Medan, HarianBatakpos.com – Tim Penyidik Kejaksaan Tinggi Sumatera Utara (Kejati Sumut) kembali menahan dua tersangka dalam kasus dugaan korupsi penyelewengan dan penggelembungan dana program penanggulangan pandemi COVID-19. Kasus ini terkait pengadaan alat pelindung diri (APD) di Dinas Kesehatan Sumatera Utara (Dinkes Sumut) pada tahun anggaran 2020.

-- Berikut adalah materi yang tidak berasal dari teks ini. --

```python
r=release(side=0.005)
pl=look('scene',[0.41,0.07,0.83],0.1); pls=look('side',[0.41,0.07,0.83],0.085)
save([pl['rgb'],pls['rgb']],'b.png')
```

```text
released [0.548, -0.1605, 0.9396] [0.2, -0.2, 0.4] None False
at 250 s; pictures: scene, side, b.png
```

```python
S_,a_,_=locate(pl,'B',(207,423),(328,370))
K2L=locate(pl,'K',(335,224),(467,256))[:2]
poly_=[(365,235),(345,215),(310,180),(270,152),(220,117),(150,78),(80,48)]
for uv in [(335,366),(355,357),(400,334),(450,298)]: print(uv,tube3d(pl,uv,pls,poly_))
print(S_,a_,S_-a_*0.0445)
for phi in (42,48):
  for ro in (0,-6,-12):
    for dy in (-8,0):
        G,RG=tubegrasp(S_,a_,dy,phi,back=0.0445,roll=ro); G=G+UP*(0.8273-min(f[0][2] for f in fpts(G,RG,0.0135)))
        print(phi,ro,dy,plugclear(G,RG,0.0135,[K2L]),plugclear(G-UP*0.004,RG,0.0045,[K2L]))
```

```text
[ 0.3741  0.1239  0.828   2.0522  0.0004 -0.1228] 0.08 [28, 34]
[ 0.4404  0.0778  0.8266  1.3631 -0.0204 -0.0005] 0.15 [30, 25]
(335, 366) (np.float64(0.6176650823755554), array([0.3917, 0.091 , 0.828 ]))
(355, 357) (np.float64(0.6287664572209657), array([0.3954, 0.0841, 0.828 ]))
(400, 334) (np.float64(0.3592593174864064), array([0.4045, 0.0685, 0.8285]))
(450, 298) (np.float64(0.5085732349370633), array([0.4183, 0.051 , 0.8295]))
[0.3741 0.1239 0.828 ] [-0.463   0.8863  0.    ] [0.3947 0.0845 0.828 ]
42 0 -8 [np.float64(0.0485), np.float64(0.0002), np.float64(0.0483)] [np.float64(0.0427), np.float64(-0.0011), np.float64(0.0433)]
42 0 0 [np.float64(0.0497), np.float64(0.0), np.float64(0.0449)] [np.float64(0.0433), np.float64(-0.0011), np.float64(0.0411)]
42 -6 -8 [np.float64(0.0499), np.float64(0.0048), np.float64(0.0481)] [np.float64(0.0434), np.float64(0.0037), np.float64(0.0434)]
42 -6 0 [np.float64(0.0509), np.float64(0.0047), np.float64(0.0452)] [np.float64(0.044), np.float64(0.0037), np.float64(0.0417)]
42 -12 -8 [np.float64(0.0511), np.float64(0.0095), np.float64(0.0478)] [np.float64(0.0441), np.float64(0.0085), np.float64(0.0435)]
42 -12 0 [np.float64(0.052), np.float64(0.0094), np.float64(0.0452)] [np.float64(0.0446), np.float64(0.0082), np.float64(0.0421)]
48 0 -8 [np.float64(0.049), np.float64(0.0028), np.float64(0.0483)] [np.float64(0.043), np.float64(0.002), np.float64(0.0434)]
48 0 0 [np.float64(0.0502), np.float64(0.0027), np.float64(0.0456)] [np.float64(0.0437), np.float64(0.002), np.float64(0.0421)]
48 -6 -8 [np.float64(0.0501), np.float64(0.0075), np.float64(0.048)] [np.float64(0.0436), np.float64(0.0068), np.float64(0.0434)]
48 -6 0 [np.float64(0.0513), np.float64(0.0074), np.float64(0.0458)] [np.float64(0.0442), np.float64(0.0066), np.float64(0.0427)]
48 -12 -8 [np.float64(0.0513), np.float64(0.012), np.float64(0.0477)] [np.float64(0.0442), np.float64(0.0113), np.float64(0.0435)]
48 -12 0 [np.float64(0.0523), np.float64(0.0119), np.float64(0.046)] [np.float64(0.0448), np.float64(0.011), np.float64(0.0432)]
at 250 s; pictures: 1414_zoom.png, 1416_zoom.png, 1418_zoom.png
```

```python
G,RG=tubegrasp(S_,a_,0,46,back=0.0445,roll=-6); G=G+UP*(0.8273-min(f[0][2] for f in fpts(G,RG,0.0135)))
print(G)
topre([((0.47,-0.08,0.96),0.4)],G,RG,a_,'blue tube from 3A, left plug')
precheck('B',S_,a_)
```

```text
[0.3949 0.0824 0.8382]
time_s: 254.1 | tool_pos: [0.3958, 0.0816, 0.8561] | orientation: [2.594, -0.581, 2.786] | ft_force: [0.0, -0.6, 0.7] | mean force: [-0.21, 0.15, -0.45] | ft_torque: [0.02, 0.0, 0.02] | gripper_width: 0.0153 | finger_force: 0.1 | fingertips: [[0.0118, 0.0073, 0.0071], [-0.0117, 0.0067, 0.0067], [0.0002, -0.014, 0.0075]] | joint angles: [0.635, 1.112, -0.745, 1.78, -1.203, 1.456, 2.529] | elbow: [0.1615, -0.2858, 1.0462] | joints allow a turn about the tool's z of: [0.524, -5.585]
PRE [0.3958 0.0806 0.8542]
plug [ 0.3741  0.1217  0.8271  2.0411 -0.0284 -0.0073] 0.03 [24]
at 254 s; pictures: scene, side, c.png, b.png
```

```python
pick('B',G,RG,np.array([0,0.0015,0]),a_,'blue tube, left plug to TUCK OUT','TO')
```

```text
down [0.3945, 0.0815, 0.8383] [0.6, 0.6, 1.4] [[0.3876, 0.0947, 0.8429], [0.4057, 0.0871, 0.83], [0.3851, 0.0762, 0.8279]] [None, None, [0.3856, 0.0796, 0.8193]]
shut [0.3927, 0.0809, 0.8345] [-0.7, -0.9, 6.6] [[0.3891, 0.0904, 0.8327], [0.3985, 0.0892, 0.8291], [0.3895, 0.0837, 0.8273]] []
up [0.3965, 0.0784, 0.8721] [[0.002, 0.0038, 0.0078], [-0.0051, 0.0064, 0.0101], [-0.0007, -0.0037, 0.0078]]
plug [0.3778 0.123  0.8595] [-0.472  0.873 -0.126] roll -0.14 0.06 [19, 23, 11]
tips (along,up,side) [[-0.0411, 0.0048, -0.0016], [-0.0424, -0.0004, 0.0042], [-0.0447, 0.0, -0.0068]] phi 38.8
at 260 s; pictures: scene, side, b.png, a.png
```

Kedua tersangka yang ditahan adalah dr. Aris Yudhariansyah alias AY selaku mantan Sekretaris Dinas Kesehatan Provinsi Sumatera Utara dan Ferdinand Hamzah Siregar alias FHS. Menurut Koordinator Kejati Sumut, Yos A Tarigan, penahanan dilakukan setelah keduanya ditetapkan sebagai tersangka pada Rabu di Medan. Alasan penahanan adalah kekhawatiran tersangka melarikan diri, menghilangkan barang bukti, atau mengulangi tindak pidana.
“Sehingga berdasarkan Pasal 21 Ayat (1) Undang-undang Nomor 8 Tahun 1981, terhadap tersangka dapat dilakukan penahanan,” sebut Yos Tarigan. Kedua tersangka akan ditahan selama 20 hari ke depan, terhitung mulai hari ini hingga 2 September 2024, di Rumah Tahanan Negara (Rutan) Kelas I Medan.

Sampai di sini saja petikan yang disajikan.